Балалайкин постепенно вошел в такой экстаз, что пена у него показалась у рта. Тяжело становилось.

— Скажите, Балалайкин, как вам приходится покойный Репетилов? — спросил я, чтобы как-нибудь разредить атмосферу лганья.

— Репетилов? мне? Помилуйте! да он меня от купели воспринимал! Но, кроме того, и еще чем-то приходится. Наш род очень древний! Мы — пронские — Прокопа Ляпунова помните? — ну, так мы все по женской линии от него. Молчалины, Репетиловы, Балалайкины, Фамусовы — все!* А Чацкий Александр Андреич — тот на границе с скопинским уездом!

— А знаете ли, Балалайкин, что про вас, пронских, дурная слава идет?

— Это что лгуны-то мы, что ли? Да, нечего сказать, любят-таки мои соотечественники поврать! Представьте себе, на днях какой случай был. Приезжает ко мне один компатриот: знаешь ли, говорит, что твоя родительница опять к Илюшке Соколову в табор сбежала?[13] Натурально, сейчас же телеграмму в триста тридцать слов к Загорецкому: так и так, нельзя ли предотвратить? И что ж! ровно через год получаю ответ: помилуй, сердечный друг! твоя родительница вот уже третий год, как без ног в Пронске на постоялом дворе лежит! Нет, вы мне скажите, зачем он мне солгал? Взбудоражил, заставил горячку пороть? а?

Беседуя таким образом, мы и не заметили, как съели и выпили все, что находилось на подносах. Наконец Глумов первый опомнился.

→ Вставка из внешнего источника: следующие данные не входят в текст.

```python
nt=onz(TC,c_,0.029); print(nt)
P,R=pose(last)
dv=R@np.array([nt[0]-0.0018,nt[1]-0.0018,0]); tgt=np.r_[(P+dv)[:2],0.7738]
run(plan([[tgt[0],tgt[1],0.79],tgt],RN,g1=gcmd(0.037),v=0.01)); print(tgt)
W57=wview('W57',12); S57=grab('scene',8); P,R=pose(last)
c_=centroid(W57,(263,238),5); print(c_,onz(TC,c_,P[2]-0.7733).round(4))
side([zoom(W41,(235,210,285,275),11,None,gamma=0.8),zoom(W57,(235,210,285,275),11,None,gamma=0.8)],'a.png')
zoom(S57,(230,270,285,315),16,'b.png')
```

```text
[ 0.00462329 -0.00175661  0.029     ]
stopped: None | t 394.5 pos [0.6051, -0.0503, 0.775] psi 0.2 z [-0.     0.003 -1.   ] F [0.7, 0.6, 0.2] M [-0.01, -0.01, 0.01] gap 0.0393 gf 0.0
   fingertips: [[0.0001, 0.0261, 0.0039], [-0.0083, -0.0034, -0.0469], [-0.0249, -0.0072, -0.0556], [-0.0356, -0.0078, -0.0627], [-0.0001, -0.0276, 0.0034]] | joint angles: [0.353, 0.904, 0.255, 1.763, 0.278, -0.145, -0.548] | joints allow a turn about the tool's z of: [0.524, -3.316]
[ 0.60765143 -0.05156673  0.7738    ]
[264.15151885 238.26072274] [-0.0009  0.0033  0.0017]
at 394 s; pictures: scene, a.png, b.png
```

— А ведь мы сели совсем не с тем, чтобы пронское вранье слушать, — сказал он. — Иван Иваныч! ты, кажется, нам историю своих превращений обещал?

— Я готов!

— Так вот что, Балалайкин! велите-ка вы нам подать тех сигар, которые вам гаванский губернатор за лжесвидетельство прислал, да ликерцу того, который вам подарил Эрбер за написание объявления о распродаже вин и ликеров! — без церемонии распорядился Глумов.

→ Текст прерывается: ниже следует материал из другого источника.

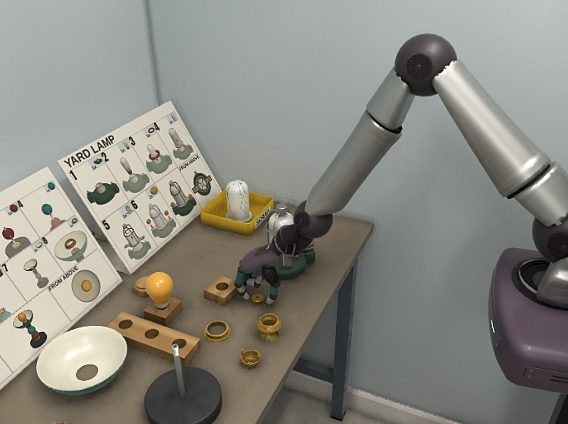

Мы перешли в кабинет Балалайкина, и хотя он умолял нас прежде всего просмотреть приобретенную им в Париже коллекцию фотографических картинок, но мы переломили себя и отложили это благонамеренное занятие до более благоприятного времени. Усевшись кругом стола, покуривая удивительнейшие «non plus ultra»[14] и имея перед собой рюмки с душистым ликёром des îles[15], мы были совершенно готовы к восприятию исповеди вольнонаемного редактора газеты «Краса Демидрона».

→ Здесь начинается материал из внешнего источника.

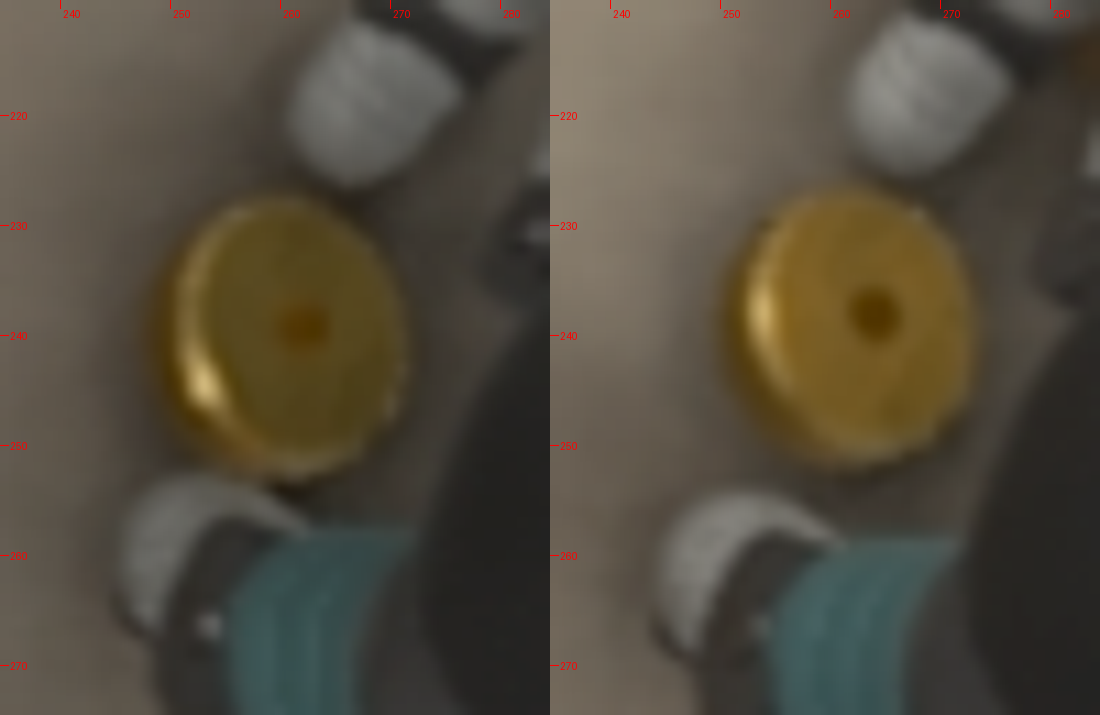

— Рассказывай-ка, Иван Иваныч, рассказывай, брат! — молвил Глумов, усаживаясь поудобнее в кресло и зажмуривая глаза.

Очищенный начал.

VI*

«Я — отпрыск старинного дворянского рода, и настоящая, коренная моя фамилия — Гадюк. Очищенными же мы стали зваться недавно, по одному особенному случаю, о котором я упомяну в своем месте.

Насчет происхождения моих предков существуют два сказания: одно, мало достоверное, принадлежит маститому историку из Москвы, другое, еще менее достоверное, сложилось здесь, в Петербурге.

Маститый московский историк* производит наш род из доисторического Новгорода. Был-де новгородский «благонамеренный человек» (а по другим источникам, «вор»), Добромысл Гадюк, который прежде других возымел мысль о призвании варягов, о чем и сообщил на вече прочим новгородским обывателям. «С незапамятных времен, — сказал он, — варяги учат нас уму-разуму: жгут города и села, грабят имущества, мужей убивают, жен насилуют, но и за всем тем ни ума, ни разума у нас нет. Как вы, други милые, полагаете, отчего?» Но так как новгородцы, вместо ответа, только почесали в затылках, то Гадюк продолжал: «А я так знаю отчего. Оттого, други милые, что хоть и учат нас варяги уму-разуму, но методы правильной у них нет. Грабят — не чередом, убивают — не ко времени, насилуют — не по закону. Ну, и выходит, что мы ихней науки не понимаем, а они растолковать ее нам не могут или не хотят. Так ли я, братцы, говорю?» Дрогнули сердца новгородцев*, однако поняли вольные вечевые люди, что Гадюк говорит правду, и в один голос воскликнули: «Так!» — «Так вот что я надумал: пошлемте-ка мы к варягам ходоков и велим сказать: господа варяги! чем набегом-то нас разорять, разоряйте вплотную: грабьте имущества, жгите города, насилуйте жен, но только, чтоб делалось у нас все это на предбудущее время… по закону! Так ли я говорю?» Опять дрогнули сердца новгородцев, но так как гадюкова правда была всем видима, то и опять все единогласно воскликнули: «так!» Тогда выступил вперед старейшина Гостомысл и вопросил: «А почему ты, благонамеренный человек Гадюк, полагаешь, что быть ограбленным по закону лучше, нежели без закона?» На что Гадюк ответил кратко: «Как же возможно! по закону или без закона! по закону, всем ведомо — лучше!» И подивились новгородцы гадюковой мудрости и порешили: призвать варягов и предоставить им города жечь, имущества грабить, жен насиловать — по закону!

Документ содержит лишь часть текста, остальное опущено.